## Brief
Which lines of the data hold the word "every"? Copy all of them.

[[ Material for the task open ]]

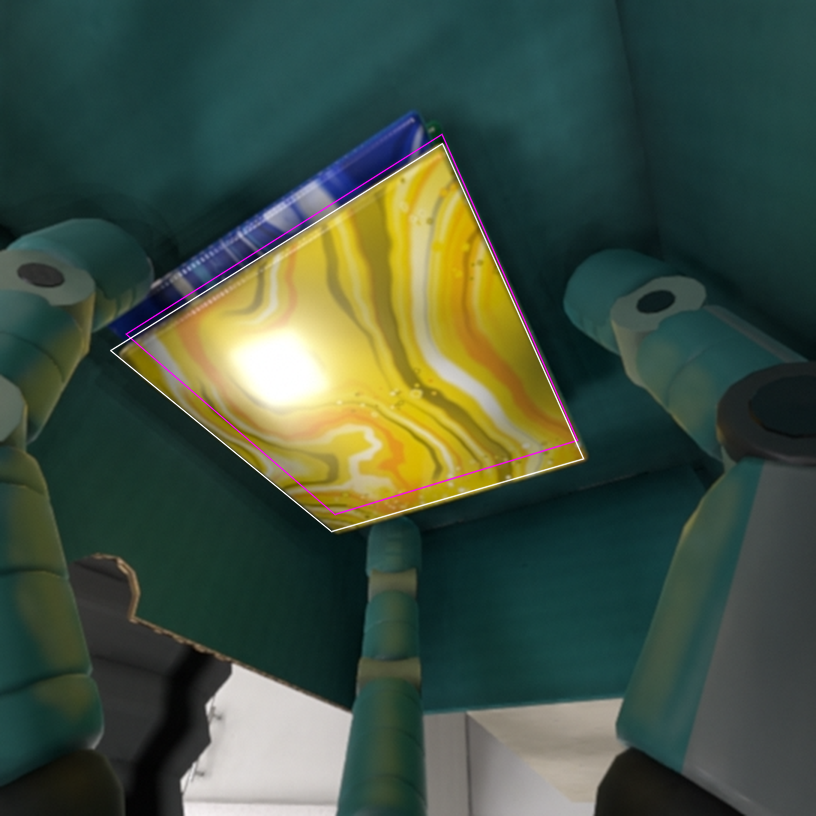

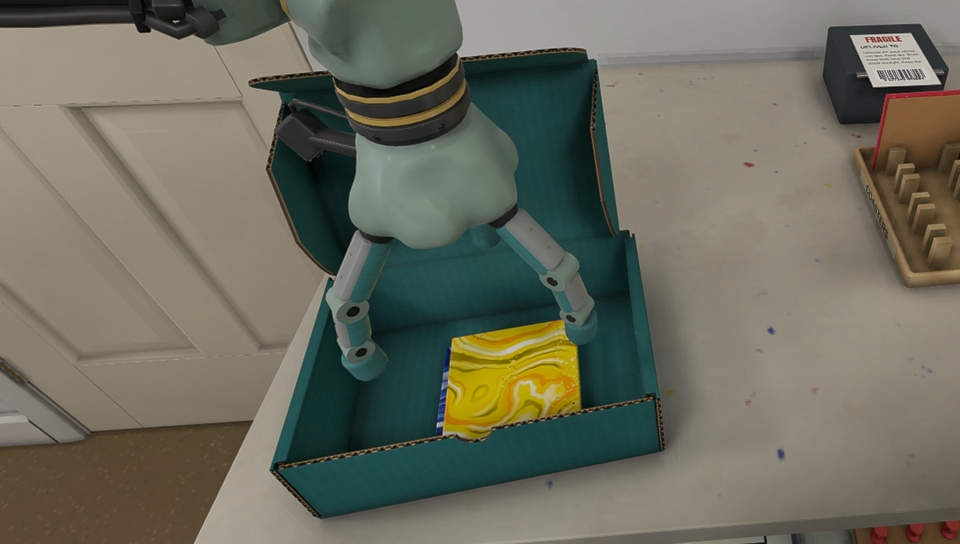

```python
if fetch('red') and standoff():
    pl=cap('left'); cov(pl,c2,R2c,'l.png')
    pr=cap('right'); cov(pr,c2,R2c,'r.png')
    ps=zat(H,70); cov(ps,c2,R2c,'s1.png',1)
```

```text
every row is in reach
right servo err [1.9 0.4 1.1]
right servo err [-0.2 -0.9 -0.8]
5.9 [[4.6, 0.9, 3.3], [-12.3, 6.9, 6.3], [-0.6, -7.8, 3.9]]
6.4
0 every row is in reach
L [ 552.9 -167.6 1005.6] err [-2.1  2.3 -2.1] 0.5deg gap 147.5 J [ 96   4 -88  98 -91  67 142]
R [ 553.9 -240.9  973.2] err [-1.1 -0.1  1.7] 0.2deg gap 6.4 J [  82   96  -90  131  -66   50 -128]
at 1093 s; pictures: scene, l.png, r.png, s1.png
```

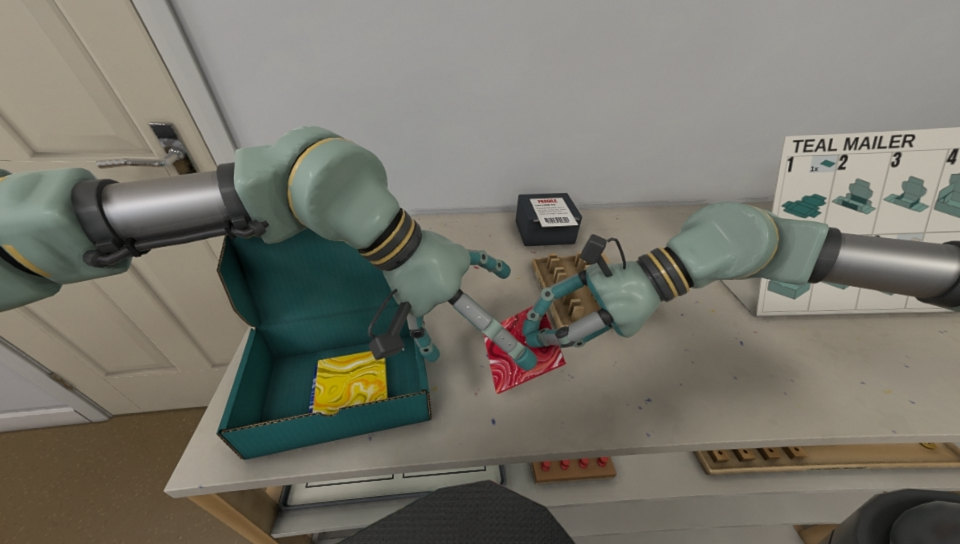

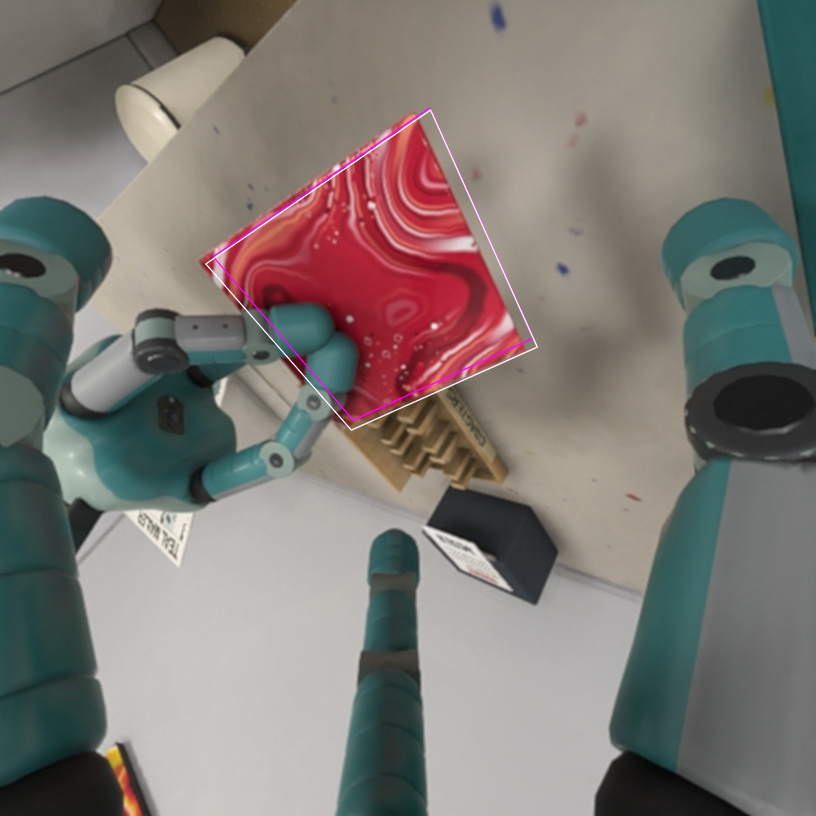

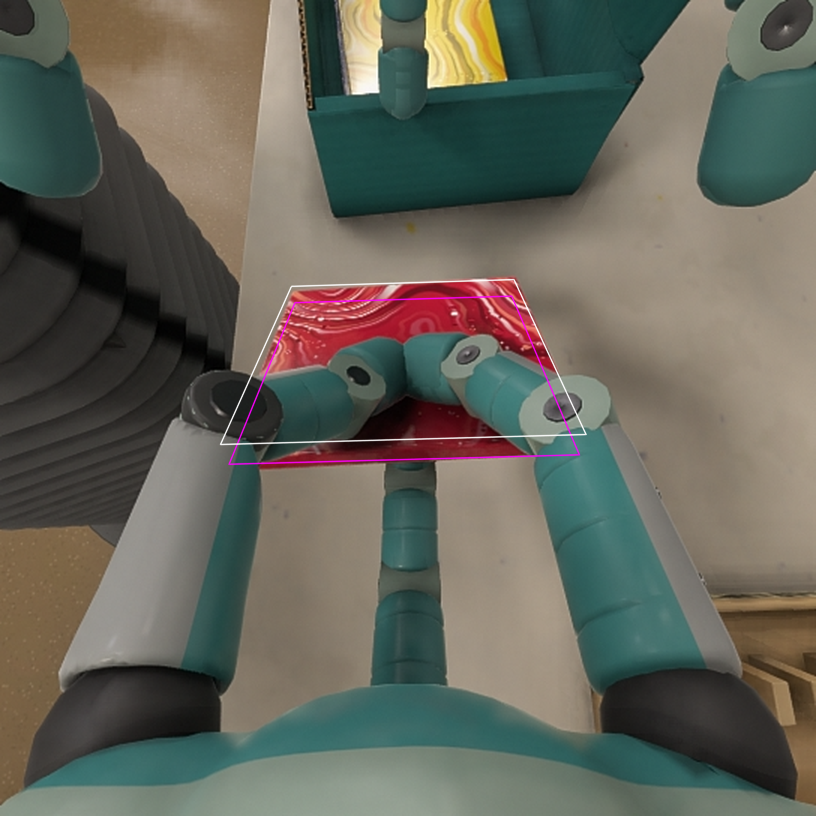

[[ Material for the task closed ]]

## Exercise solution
every row is in reach
0 every row is in reach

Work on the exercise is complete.